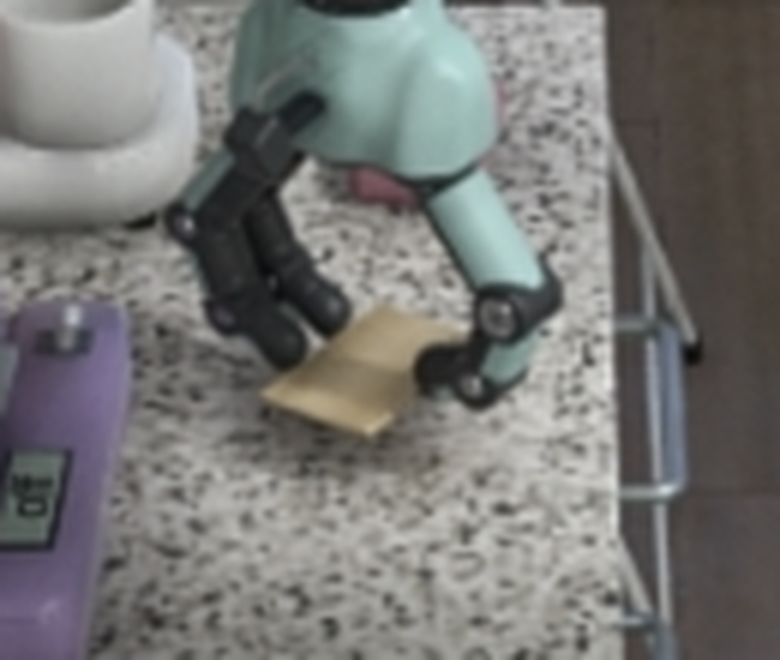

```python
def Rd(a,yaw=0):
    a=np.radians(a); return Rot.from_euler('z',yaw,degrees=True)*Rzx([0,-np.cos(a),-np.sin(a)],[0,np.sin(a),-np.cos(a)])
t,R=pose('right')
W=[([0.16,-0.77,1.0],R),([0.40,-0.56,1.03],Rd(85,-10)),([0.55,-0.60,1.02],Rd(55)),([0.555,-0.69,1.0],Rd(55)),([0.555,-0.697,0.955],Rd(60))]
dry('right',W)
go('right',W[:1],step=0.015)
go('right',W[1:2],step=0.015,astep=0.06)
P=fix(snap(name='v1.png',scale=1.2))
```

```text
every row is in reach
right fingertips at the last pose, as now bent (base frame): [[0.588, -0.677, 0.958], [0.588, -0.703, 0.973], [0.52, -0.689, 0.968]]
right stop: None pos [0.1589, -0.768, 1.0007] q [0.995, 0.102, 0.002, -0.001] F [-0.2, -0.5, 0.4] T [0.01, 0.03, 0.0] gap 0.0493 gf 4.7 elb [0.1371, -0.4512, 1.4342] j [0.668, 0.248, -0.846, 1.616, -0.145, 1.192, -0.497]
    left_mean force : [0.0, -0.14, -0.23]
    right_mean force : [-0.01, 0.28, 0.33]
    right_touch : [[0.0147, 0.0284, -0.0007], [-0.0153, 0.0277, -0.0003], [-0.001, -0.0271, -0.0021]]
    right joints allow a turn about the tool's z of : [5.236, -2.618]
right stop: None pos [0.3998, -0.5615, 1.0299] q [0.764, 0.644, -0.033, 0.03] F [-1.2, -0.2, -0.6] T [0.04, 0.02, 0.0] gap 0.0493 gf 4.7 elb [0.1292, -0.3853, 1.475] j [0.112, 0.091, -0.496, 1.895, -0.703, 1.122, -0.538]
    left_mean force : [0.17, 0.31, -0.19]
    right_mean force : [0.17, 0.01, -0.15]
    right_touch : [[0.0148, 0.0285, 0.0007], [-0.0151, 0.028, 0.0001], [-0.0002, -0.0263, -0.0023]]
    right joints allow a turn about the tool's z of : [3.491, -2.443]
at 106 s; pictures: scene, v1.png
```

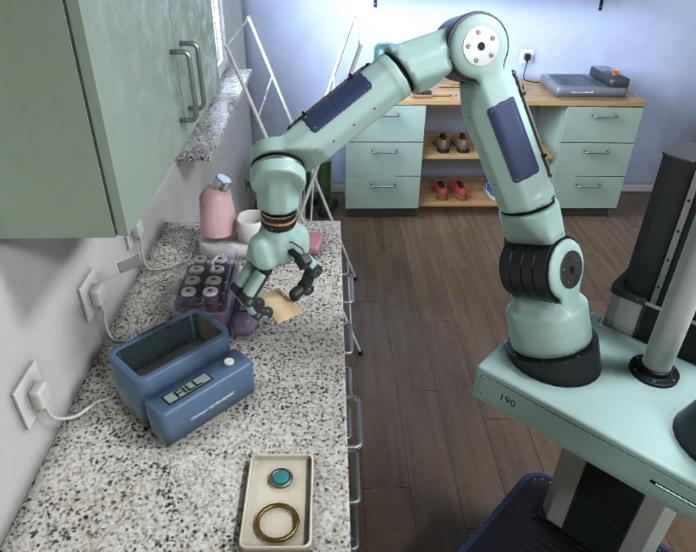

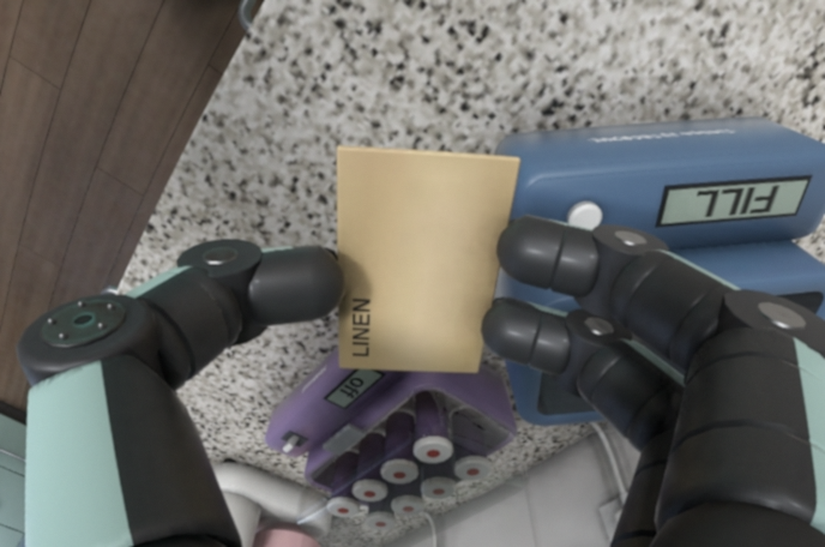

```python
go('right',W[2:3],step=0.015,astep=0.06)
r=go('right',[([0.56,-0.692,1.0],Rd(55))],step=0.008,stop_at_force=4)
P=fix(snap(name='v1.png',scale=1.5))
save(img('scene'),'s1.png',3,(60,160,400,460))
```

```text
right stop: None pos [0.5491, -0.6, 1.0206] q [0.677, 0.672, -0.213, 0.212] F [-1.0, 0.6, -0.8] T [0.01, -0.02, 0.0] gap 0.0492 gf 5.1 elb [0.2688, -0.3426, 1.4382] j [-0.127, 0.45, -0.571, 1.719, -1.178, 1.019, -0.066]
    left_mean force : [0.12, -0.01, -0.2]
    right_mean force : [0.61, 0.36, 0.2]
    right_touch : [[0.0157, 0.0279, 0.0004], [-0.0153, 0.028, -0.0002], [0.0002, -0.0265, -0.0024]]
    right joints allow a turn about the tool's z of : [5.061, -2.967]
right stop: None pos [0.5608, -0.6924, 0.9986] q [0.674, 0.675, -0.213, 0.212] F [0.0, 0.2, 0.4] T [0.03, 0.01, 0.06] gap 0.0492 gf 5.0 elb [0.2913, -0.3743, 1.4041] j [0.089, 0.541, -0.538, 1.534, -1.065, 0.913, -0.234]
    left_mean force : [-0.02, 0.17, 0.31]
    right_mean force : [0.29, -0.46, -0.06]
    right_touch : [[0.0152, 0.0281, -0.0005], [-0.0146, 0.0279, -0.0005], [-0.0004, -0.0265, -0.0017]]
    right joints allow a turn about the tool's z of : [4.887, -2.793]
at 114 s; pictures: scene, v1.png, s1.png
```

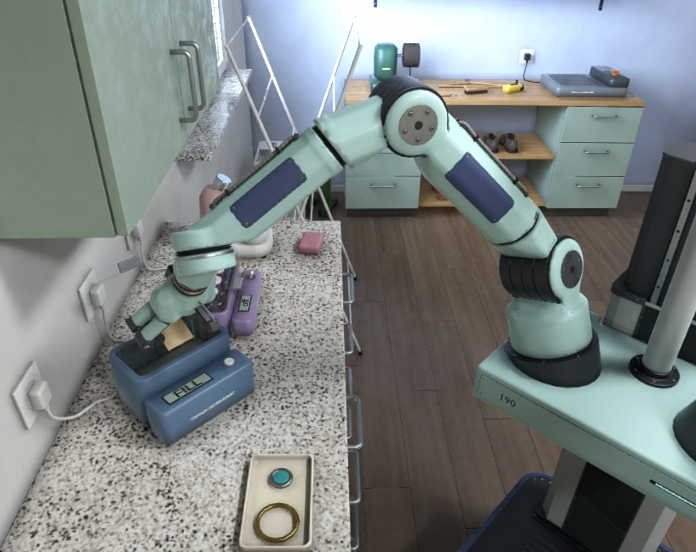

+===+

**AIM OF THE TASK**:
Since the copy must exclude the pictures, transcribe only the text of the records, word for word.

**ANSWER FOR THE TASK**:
```python
def Rd(a,yaw=0):
    a=np.radians(a); return Rot.from_euler('z',yaw,degrees=True)*Rzx([0,-np.cos(a),-np.sin(a)],[0,np.sin(a),-np.cos(a)])
t,R=pose('right')
W=[([0.16,-0.77,1.0],R),([0.40,-0.56,1.03],Rd(85,-10)),([0.55,-0.60,1.02],Rd(55)),([0.555,-0.69,1.0],Rd(55)),([0.555,-0.697,0.955],Rd(60))]
dry('right',W)
go('right',W[:1],step=0.015)
go('right',W[1:2],step=0.015,astep=0.06)
P=fix(snap(name='v1.png',scale=1.2))
```

```text
every row is in reach
right fingertips at the last pose, as now bent (base frame): [[0.588, -0.677, 0.958], [0.588, -0.703, 0.973], [0.52, -0.689, 0.968]]
right stop: None pos [0.1589, -0.768, 1.0007] q [0.995, 0.102, 0.002, -0.001] F [-0.2, -0.5, 0.4] T [0.01, 0.03, 0.0] gap 0.0493 gf 4.7 elb [0.1371, -0.4512, 1.4342] j [0.668, 0.248, -0.846, 1.616, -0.145, 1.192, -0.497]
    left_mean force : [0.0, -0.14, -0.23]
    right_mean force : [-0.01, 0.28, 0.33]
    right_touch : [[0.0147, 0.0284, -0.0007], [-0.0153, 0.0277, -0.0003], [-0.001, -0.0271, -0.0021]]
    right joints allow a turn about the tool's z of : [5.236, -2.618]
right stop: None pos [0.3998, -0.5615, 1.0299] q [0.764, 0.644, -0.033, 0.03] F [-1.2, -0.2, -0.6] T [0.04, 0.02, 0.0] gap 0.0493 gf 4.7 elb [0.1292, -0.3853, 1.475] j [0.112, 0.091, -0.496, 1.895, -0.703, 1.122, -0.538]
    left_mean force : [0.17, 0.31, -0.19]
    right_mean force : [0.17, 0.01, -0.15]
    right_touch : [[0.0148, 0.0285, 0.0007], [-0.0151, 0.028, 0.0001], [-0.0002, -0.0263, -0.0023]]
    right joints allow a turn about the tool's z of : [3.491, -2.443]
at 106 s; pictures: scene, v1.png
```



```python
go('right',W[2:3],step=0.015,astep=0.06)
r=go('right',[([0.56,-0.692,1.0],Rd(55))],step=0.008,stop_at_force=4)
P=fix(snap(name='v1.png',scale=1.5))
save(img('scene'),'s1.png',3,(60,160,400,460))
```

```text
right stop: None pos [0.5491, -0.6, 1.0206] q [0.677, 0.672, -0.213, 0.212] F [-1.0, 0.6, -0.8] T [0.01, -0.02, 0.0] gap 0.0492 gf 5.1 elb [0.2688, -0.3426, 1.4382] j [-0.127, 0.45, -0.571, 1.719, -1.178, 1.019, -0.066]
    left_mean force : [0.12, -0.01, -0.2]
    right_mean force : [0.61, 0.36, 0.2]
    right_touch : [[0.0157, 0.0279, 0.0004], [-0.0153, 0.028, -0.0002], [0.0002, -0.0265, -0.0024]]
    right joints allow a turn about the tool's z of : [5.061, -2.967]
right stop: None pos [0.5608, -0.6924, 0.9986] q [0.674, 0.675, -0.213, 0.212] F [0.0, 0.2, 0.4] T [0.03, 0.01, 0.06] gap 0.0492 gf 5.0 elb [0.2913, -0.3743, 1.4041] j [0.089, 0.541, -0.538, 1.534, -1.065, 0.913, -0.234]
    left_mean force : [-0.02, 0.17, 0.31]
    right_mean force : [0.29, -0.46, -0.06]
    right_touch : [[0.0152, 0.0281, -0.0005], [-0.0146, 0.0279, -0.0005], [-0.0004, -0.0265, -0.0017]]
    right joints allow a turn about the tool's z of : [4.887, -2.793]
at 114 s; pictures: scene, v1.png, s1.png
```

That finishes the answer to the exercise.